Voici maintenant le second cas. En ce même mois d’avril, des Palestiniens ont tenté de franchir la frontière entre Gaza et Israël. Tsahal, « l’armée la plus morale du monde », a tiré à balles réelles sur les manifestants, faisant de nombreux morts et blessés parmi lesquels des femmes, des enfants, des vieillards et des invalides (et balles d’une certaine confection, licites pour la chasse au gros gibier, mais prohibées même en temps de guerre).
La question qui se pose est la suivante. Quelle est la réaction adéquate à avoir pour l’une et l’autre de ces attitudes du garde-frontières ? Et si on les rapproche l’une de l’autre, comment les comparer correctement ?

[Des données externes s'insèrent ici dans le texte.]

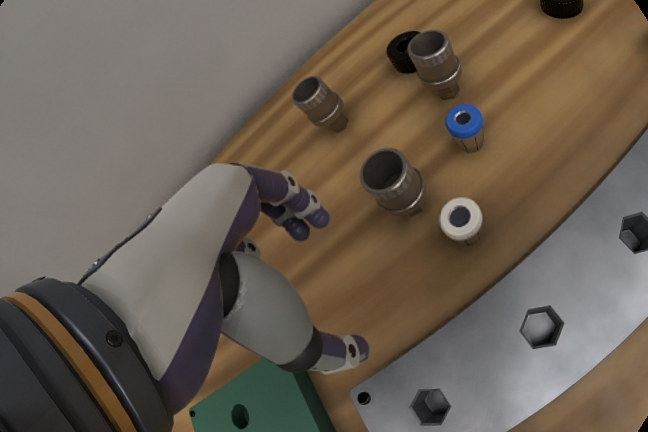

Pour ou contre la frontière
Comme éléments de rapprochement, nous avons bien ici et là deux territoires limitrophes, une frontière, des gardes-frontières et une tentative illégale de passer, par cette frontière, d’un territoire à l’autre. La première position consiste à poursuivre naïvement l’analogie, ce qui permet de traiter de la même manière migrants et Palestiniens. Celui qui veut passer la frontière contre celui qui veut l’en empêcher. C’est sur cette base commune que les points de vue s’opposent ensuite. Selon que l’on est pour ou contre la protection des frontières, l’on approuve ou l’on réprouve l’attitude des gardes-frontières.

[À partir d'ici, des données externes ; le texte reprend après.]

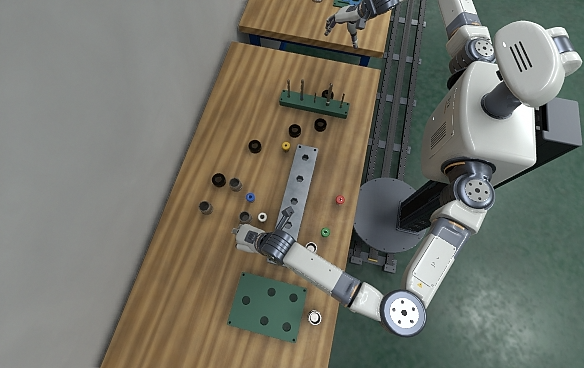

Les uns, no borders conséquents, condamnent les soldats israéliens qui tirent, et ils condamnent pour la même raison les militants français, selon eux racistes, qui chassent le migrant au col de l’Échelle. Les autres, défenseurs conséquents de l’idée de frontière, défendent les militants français, et regrettent même peut-être que l’on ne suive pas au col de l’Échelle l’exemple donné par les soldats de Tsahal à la frontière d’Israël. Extrême gauche contre extrême droite.
Mais les uns et les autres se trompent, ils sont dans l’erreur parce qu’ils n’ont pas compris ou pas retenu les leçons juridiques de l’Histoire. Le procès de Nuremberg a pourtant dégagé le concept politique fondamental de notre temps. La clé du problème c’est, en effet, le crime contre l’humanité.
Pour ou contre le crime contre l’humanité : il faut distinguer
Les Israéliens, pour commencer par eux, encourent un génocide s’ils laissent entrer les Palestiniens sur leur territoire. Ces derniers ne sont que des terroristes qui veulent exterminer les civils israéliens sans défense. Plus jamais ça ! Les soldats de Tsahal doivent donc utiliser tous les moyens, sans aucune limite, pour empêcher l’intrusion antisémite. Voilà ce qu’il faut penser et dire pour ce cas.
Et si les migrants, contrairement aux Israéliens, doivent quitter leur pays et tenter d’entrer en France, c’est tout simplement parce qu’ils sont également victimes de génocides. Ce sont des réfugiés qui fuient pour échapper à l’extermination. Le civil africain court dans son pays d’origine un danger de mort, que ce soit par la misère ou par la guerre. Le militant français qui l’empêche d’entrer en France se rend donc coupable d’un crime contre l’humanité. C’est pourquoi son acte est condamnable.
C’est la raison pour laquelle il convient d’applaudir le garde-frontières israélien mais de huer le garde-frontières français nationaliste. D’un côté, dans le camp du bien, du beau et du juste, il y a les victimes, les civils innocents, les « racisés » juifs et africains.
De l’autre côté, dans le camp du mal, du laid et de l’injuste, se retrouvent les criminels arabes musulmans et blancs racistes. Et si vous ne voyez pas la cohérence de cette opinion, si vous n’y adhérez pas, si vous ne luttez pas pour la défendre, c’est que vous ne voulez pas comprendre, c’est que vous êtes de mauvaise foi.
Extrême-gauche antisioniste (no borders) ou extrême-droite sioniste-identitaire, vous serez marqués du stigmate infamant du racisme et de l’antisémitisme, et jetés dans le même sac que tous ces islamo-fascistes. La rédemption et la miséricorde vous restent tout de même accessibles, à vous comme à eux : au Palestinien, s’il consent à émigrer en France, au Français, s’il s’engage comme supplétif aux côtés de Tsahal.